Et ceux qui demeurent, au contraire, farouchement opposés à une telle éventualité, eux peuvent, toujours, continuer à faire des prières dans ce sens. En tout cas, pour le moment, personne n’est en mesure de prédire lequel des deux camps sortira victorieuse de ce grand débat qui, inévitablement, va occuper l’esprit des cadres et des simples militants de l’opposition. Et cela qu’ils le veuillent ou non. Car, en Afrique et singulièrement au Mali- la situation que nous connaissons le mieux -, les ministres demeurent des vaches à lait pour leurs partis respectifs.
Ces derniers étant parfois considérés, par les ministres en mission, comme des veaux insatiables. Surtout en cette période de vaches maigres, quand l’aide publique de l’Etat aux partis politiques a été déjà utilisée pour rembourser les prêts contractés auprès des banques, lors des élections communales de 2009.

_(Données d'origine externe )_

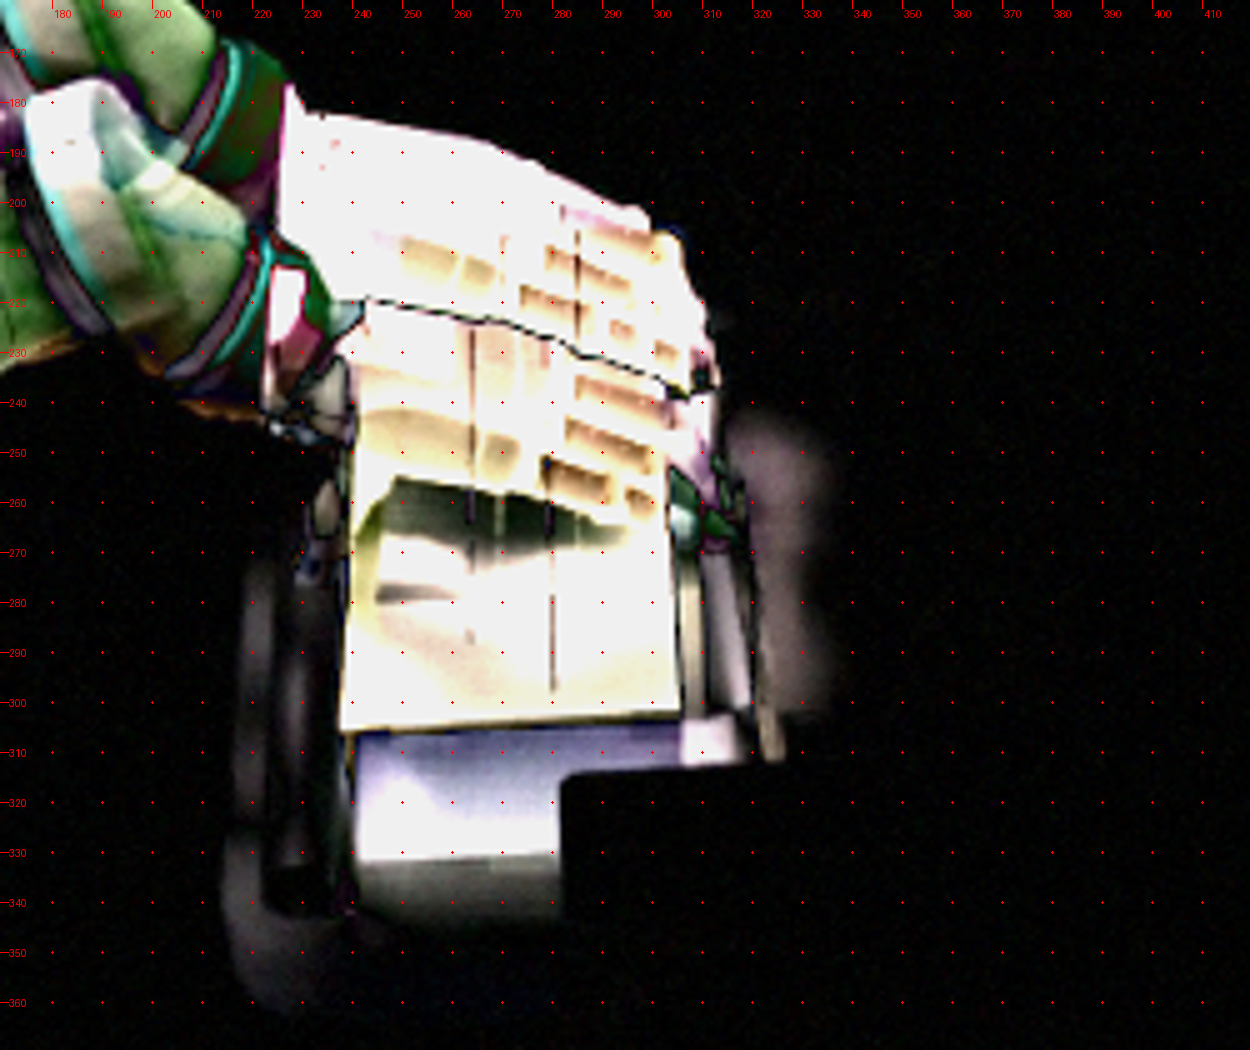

Dans ces conditions, il serait difficile pour l’opposition de faire la fine bouche devant cette proposition alléchante d’ATT. Même si la rhétorique, dans leur camp, semble être que le Président ATT n’a pas été assez clair dans ses propos. Et que la voie et la manière choisies, pour faire passer un tel message, n’étaient certainement pas les meilleures entre partenaires qui jurent n’avoir que respect et considération les uns envers les autres.

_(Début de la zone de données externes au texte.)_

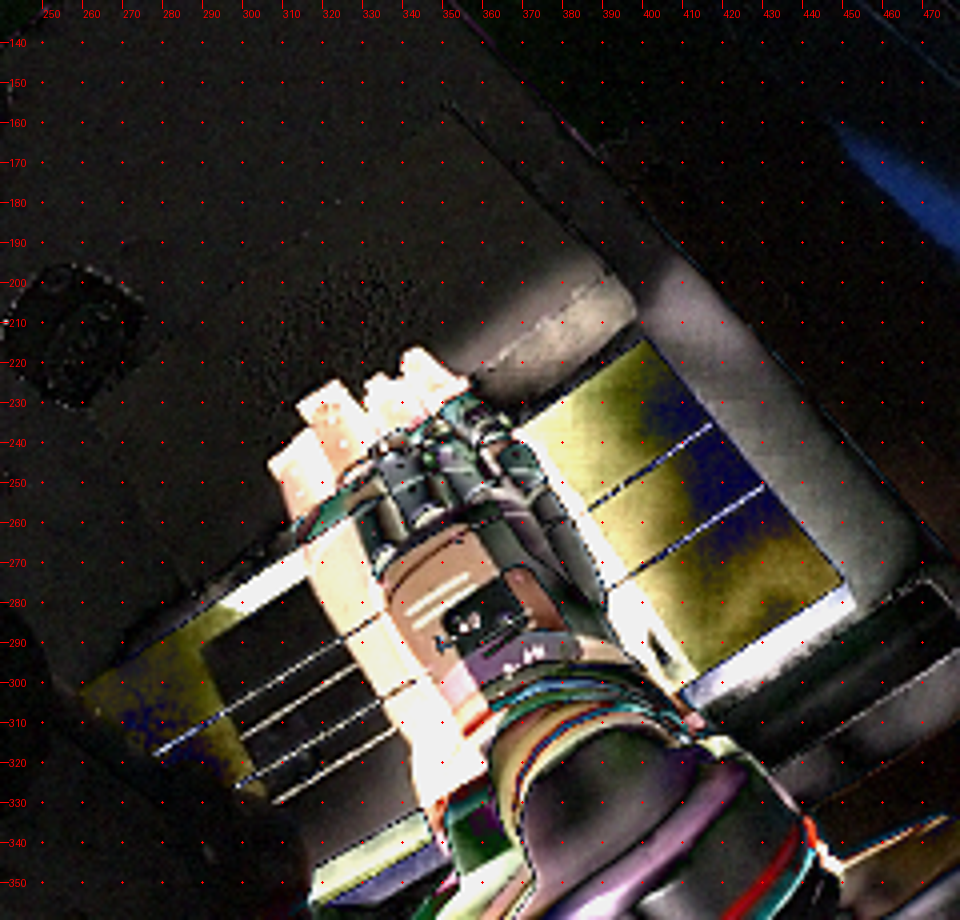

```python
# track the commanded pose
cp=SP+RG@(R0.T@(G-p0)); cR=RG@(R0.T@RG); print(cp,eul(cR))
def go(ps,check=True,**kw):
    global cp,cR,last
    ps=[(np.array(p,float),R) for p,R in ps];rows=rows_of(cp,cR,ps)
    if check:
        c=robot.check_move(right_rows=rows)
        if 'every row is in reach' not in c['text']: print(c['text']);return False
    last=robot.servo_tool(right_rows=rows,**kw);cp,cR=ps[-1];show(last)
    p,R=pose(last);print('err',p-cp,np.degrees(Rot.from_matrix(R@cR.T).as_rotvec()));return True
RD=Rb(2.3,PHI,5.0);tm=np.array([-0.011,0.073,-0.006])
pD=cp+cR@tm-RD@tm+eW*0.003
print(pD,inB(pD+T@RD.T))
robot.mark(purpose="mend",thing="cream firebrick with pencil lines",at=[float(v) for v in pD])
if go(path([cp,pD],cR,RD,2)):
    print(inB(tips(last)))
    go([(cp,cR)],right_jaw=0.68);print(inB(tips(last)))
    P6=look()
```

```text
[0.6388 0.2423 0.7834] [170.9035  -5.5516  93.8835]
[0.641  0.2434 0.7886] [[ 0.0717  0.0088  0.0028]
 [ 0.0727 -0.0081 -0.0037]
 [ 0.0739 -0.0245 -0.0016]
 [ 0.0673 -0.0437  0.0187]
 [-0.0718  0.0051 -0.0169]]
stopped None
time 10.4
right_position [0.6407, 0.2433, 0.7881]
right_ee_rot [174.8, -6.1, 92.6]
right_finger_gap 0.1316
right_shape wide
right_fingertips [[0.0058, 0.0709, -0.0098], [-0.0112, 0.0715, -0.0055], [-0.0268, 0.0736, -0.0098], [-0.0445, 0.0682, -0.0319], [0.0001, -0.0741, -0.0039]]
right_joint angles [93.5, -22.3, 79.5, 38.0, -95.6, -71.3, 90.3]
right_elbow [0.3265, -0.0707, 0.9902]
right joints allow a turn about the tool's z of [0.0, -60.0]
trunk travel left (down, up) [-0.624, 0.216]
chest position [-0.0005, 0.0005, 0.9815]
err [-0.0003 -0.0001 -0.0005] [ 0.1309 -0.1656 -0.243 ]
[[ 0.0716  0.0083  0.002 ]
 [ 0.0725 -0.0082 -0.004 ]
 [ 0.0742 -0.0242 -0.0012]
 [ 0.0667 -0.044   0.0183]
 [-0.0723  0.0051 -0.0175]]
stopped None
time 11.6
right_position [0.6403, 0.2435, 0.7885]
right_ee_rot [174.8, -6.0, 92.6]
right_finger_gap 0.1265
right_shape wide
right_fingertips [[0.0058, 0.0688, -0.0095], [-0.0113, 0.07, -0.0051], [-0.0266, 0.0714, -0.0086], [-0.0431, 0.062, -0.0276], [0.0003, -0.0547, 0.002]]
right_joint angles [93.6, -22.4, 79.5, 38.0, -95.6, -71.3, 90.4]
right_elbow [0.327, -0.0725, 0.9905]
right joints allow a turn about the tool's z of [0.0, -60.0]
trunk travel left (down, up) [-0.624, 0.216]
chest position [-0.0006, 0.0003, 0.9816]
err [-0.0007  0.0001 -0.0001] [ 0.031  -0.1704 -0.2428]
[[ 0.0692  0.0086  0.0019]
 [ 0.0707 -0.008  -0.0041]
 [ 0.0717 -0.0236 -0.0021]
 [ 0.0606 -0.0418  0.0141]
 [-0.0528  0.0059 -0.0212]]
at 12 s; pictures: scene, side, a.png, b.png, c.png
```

Si c’était que la maison brûlait- que Dieu nous en préserve- l’opposition aurait nettement compris le sens et la portée de cet appel, en direct à la télé, du Président ATT. Mais, avec seulement des braises à éteindre sur le front social, des sautes d’humeur et des frustrations à gérer avec tels ou tels pays voisins fâchés, notre interlocuteur-qui a requis l’anonymat- ne trouve même pas utile pour l’opposition de tabler sur cette proposition présidentielle.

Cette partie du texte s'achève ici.